Para desarrollar dicha explicación, debo recurrir a la astrología y ofrecer cierta información personal. La resolución de mi condena zodiacal fue determinada un 13 de agosto casi veintidós años atrás. Así, sentenciada a cargar sobre mis hombros y corazón el peso de un signo de fuego, dio comienzo una vida cuya protagonista sería la pasión, extendida a cada ámbito de mi existencia. Mi teoría es que, a pesar de haber tenido una corta vida, mis instintos, desgastados por la desmesurada intensidad de la pasión de mis planetas, me empujan hacia el mar, con la esperanza de que éste posea la habilidad de extinguir —si no completa, por lo menos parcialmente— este fuego. Quizás tras esta misma premisa se esconda también la razón de mi inclinación hacia el Atlántico, pues tal es la intensidad que me abruma en estos últimos años que un mar no es suficiente, y necesito, en su lugar, un océano entero.
16/02/2020
Máscara
Repasando mis relatos caí en la cuenta de la máscara de mis palabras. Mi proceso de escritura era habitualmente el siguiente. La inspiración solía sorprenderme en el gimnasio, con el sudor resbalándome por la espalda y entre la cavidad de mis senos, o mientras me encontraba con la cara hundida entre las páginas de algún libro. A veces me ha sorprendido fregando, inhibiéndome de todo ruido ajeno al de mi cabeza, lo cual más de una vez me ha hecho ignorar inconscientemente a mi amigo, que viéndome aclarar los platos me relataba sus hazañas del día a día. A continuación, anotaba en alguna parte, ya fuera un cuaderno, un folio cualquiera, el ordenador o incluso el móvil, la idea en cuestión. Esta idea la formaban frases y conjuntos de palabras que contenían la esencia de lo que más adelante compondría un texto completo. Entonces, una vez aferrado el cabo en medio de la ventisca de tramas y bosquejos surgidos del vientre de alguna musa desconocida, me disponía a desenredar la maraña de pensamientos con el fin de tejer una pieza consistente y con sentido. En todo este proceso me acompañaba el que ahora considero mi amigo fiel: el diccionario de sinónimos. Evitaba la repetición a toda costa, a menos que ésta tuviera fines estéticos, y me esforzaba por ofrecer en mis reflexiones una amplia variedad léxica. A menudo, me esforzaba en elegir los términos más arcaicos y rebuscados y ponía real empeño en escoger palabras que pendían de un hilo de su significado original. Enmascaraba mis ideas, ponía distancia, obligaba al receptor a escarbar entre letras y vocablos hasta dar con la esencia y el propósito de mi comunicado. Muchos creerán que no es más que una cuestión estética. Otros quizás, algo más sentenciosos, pensarán que se debe a un complejo de autoría elocuente. Yo misma creí durante mucho tiempo en tales argumentos. Hasta hoy.

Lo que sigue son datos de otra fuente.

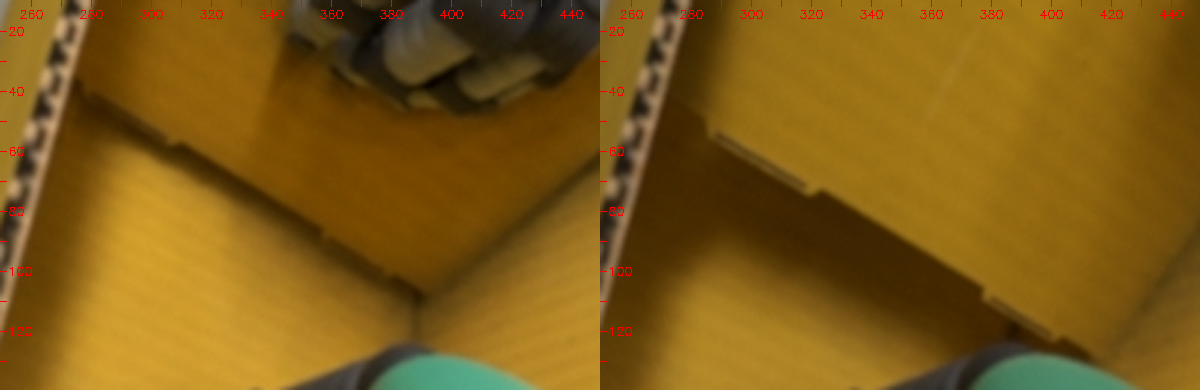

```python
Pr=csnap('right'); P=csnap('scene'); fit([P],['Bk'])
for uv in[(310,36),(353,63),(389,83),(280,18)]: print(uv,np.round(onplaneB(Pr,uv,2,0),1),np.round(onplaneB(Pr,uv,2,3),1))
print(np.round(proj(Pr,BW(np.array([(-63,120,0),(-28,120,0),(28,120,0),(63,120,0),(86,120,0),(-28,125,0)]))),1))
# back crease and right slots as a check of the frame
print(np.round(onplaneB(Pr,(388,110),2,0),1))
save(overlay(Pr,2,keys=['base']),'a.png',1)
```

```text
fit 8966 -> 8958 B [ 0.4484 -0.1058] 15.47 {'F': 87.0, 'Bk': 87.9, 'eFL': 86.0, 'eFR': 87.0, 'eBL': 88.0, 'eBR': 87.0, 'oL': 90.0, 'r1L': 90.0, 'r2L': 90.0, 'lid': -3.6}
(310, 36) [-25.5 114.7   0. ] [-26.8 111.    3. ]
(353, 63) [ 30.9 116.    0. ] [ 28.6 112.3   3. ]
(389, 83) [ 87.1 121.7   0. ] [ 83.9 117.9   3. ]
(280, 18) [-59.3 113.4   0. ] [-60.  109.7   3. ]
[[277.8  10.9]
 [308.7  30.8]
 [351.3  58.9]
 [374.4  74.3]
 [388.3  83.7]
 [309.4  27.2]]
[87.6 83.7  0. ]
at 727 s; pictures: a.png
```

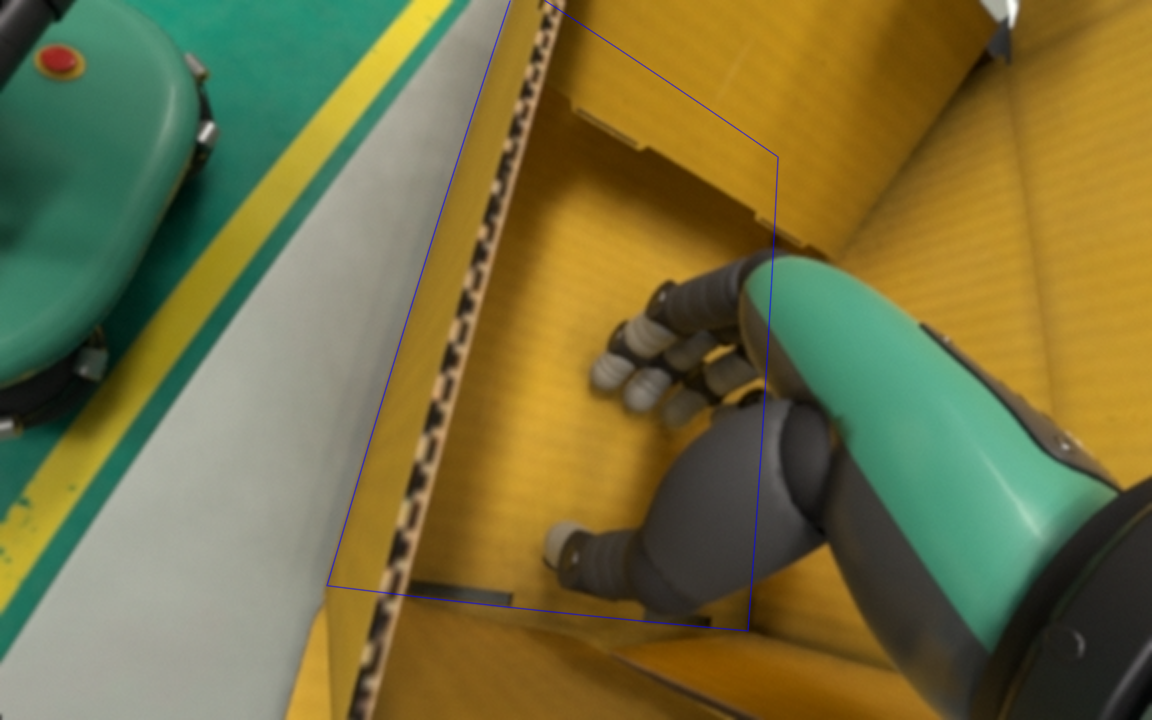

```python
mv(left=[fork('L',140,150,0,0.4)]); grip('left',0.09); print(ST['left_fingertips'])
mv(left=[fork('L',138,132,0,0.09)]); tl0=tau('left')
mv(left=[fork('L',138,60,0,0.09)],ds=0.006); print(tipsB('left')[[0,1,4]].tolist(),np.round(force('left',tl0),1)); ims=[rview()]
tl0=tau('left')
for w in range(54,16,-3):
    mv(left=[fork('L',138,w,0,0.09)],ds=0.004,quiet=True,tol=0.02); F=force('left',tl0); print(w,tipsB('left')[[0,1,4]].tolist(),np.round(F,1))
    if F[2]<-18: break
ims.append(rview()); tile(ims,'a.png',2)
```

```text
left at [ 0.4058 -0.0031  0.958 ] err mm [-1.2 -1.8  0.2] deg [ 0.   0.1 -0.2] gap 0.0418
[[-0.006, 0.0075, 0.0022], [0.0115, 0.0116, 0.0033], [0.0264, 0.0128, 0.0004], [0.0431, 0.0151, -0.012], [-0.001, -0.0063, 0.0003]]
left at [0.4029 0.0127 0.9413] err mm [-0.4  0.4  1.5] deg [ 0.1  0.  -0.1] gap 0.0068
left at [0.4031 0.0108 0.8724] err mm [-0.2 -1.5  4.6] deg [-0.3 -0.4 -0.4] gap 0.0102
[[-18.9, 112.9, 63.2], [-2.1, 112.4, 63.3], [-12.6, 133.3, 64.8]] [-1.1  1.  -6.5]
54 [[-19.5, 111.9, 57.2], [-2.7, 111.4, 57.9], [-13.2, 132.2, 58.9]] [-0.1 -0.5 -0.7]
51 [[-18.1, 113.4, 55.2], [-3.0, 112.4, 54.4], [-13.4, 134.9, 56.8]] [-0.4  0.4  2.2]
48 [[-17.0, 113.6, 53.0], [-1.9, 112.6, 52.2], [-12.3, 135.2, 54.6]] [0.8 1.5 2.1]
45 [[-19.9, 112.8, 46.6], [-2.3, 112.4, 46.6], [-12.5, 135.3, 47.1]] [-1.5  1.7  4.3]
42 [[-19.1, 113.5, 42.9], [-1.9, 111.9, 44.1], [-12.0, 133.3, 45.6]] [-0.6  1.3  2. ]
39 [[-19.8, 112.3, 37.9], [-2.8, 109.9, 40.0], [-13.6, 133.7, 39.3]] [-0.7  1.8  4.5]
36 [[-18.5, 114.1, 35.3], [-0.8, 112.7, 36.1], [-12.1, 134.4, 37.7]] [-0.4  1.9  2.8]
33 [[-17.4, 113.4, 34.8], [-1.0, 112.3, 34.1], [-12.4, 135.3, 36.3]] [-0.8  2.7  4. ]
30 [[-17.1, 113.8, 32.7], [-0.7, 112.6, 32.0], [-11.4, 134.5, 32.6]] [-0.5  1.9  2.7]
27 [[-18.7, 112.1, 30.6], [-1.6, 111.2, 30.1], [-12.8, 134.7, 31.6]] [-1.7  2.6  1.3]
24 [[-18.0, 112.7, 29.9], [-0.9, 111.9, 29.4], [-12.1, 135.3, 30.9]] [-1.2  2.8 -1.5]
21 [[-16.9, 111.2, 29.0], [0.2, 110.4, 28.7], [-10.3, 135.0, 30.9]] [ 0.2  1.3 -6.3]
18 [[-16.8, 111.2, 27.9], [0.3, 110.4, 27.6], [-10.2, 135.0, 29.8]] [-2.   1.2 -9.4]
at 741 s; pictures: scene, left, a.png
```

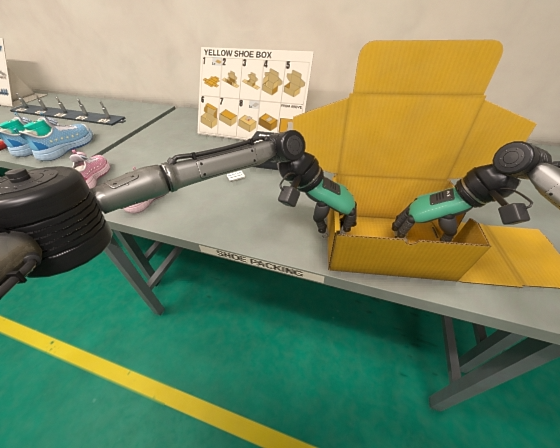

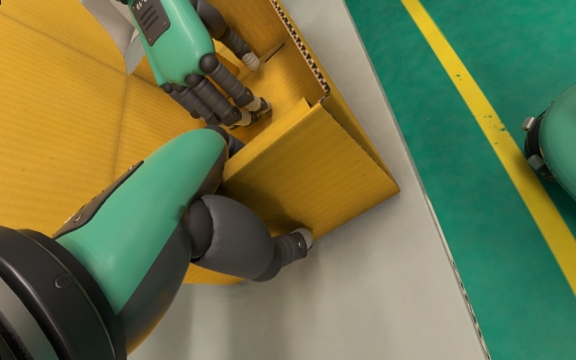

Hoy, en uno de esos momentos en los que la inspiración salta de entre los arbustos y sorprende a su presa, me he dado cuenta de que la máscara con la que cubro mis palabras es la misma con la que a menudo cubro mi propia persona. Mírame, léeme, escucha lo que te cuento, acércate, pero no demasiado. Quítame tú la máscara, desnúdame. A mí me tiemblan demasiado las manos.